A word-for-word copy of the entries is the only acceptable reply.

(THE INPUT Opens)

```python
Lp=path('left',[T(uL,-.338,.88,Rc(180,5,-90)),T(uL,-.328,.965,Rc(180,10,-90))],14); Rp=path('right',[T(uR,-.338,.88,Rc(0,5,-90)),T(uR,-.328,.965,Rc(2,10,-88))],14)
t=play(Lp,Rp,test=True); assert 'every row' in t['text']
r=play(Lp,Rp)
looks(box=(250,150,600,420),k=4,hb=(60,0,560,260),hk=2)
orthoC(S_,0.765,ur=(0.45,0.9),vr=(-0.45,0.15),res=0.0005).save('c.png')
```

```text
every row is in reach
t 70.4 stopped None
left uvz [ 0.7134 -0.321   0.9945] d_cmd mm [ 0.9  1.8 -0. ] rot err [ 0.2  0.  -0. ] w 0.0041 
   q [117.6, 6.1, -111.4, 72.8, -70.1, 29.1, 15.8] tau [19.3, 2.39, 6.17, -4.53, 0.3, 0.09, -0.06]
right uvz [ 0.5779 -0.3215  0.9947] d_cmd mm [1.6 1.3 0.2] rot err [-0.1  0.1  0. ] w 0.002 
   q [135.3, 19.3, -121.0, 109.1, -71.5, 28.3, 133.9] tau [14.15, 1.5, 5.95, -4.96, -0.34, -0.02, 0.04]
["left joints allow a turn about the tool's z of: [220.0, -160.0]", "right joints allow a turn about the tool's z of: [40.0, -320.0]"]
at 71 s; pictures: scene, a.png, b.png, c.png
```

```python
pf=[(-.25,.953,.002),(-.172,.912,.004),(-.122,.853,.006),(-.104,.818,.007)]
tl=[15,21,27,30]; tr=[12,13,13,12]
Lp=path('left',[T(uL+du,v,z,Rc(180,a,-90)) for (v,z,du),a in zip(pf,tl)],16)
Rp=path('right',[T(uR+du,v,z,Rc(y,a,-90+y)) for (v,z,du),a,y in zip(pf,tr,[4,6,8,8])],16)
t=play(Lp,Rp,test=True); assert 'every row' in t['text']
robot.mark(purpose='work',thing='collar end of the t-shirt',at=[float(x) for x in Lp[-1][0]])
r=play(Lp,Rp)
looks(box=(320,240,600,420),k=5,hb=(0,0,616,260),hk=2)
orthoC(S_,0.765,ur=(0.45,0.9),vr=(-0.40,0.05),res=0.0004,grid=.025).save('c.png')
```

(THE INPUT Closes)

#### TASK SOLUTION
```python
Lp=path('left',[T(uL,-.338,.88,Rc(180,5,-90)),T(uL,-.328,.965,Rc(180,10,-90))],14); Rp=path('right',[T(uR,-.338,.88,Rc(0,5,-90)),T(uR,-.328,.965,Rc(2,10,-88))],14)
t=play(Lp,Rp,test=True); assert 'every row' in t['text']
r=play(Lp,Rp)
looks(box=(250,150,600,420),k=4,hb=(60,0,560,260),hk=2)
orthoC(S_,0.765,ur=(0.45,0.9),vr=(-0.45,0.15),res=0.0005).save('c.png')
```

```text
every row is in reach
t 70.4 stopped None
left uvz [ 0.7134 -0.321   0.9945] d_cmd mm [ 0.9  1.8 -0. ] rot err [ 0.2  0.  -0. ] w 0.0041 
   q [117.6, 6.1, -111.4, 72.8, -70.1, 29.1, 15.8] tau [19.3, 2.39, 6.17, -4.53, 0.3, 0.09, -0.06]
right uvz [ 0.5779 -0.3215  0.9947] d_cmd mm [1.6 1.3 0.2] rot err [-0.1  0.1  0. ] w 0.002 
   q [135.3, 19.3, -121.0, 109.1, -71.5, 28.3, 133.9] tau [14.15, 1.5, 5.95, -4.96, -0.34, -0.02, 0.04]
["left joints allow a turn about the tool's z of: [220.0, -160.0]", "right joints allow a turn about the tool's z of: [40.0, -320.0]"]
at 71 s; pictures: scene, a.png, b.png, c.png
```

```python
pf=[(-.25,.953,.002),(-.172,.912,.004),(-.122,.853,.006),(-.104,.818,.007)]
tl=[15,21,27,30]; tr=[12,13,13,12]
Lp=path('left',[T(uL+du,v,z,Rc(180,a,-90)) for (v,z,du),a in zip(pf,tl)],16)
Rp=path('right',[T(uR+du,v,z,Rc(y,a,-90+y)) for (v,z,du),a,y in zip(pf,tr,[4,6,8,8])],16)
t=play(Lp,Rp,test=True); assert 'every row' in t['text']
robot.mark(purpose='work',thing='collar end of the t-shirt',at=[float(x) for x in Lp[-1][0]])
r=play(Lp,Rp)
looks(box=(320,240,600,420),k=5,hb=(0,0,616,260),hk=2)
orthoC(S_,0.765,ur=(0.45,0.9),vr=(-0.40,0.05),res=0.0004,grid=.025).save('c.png')
```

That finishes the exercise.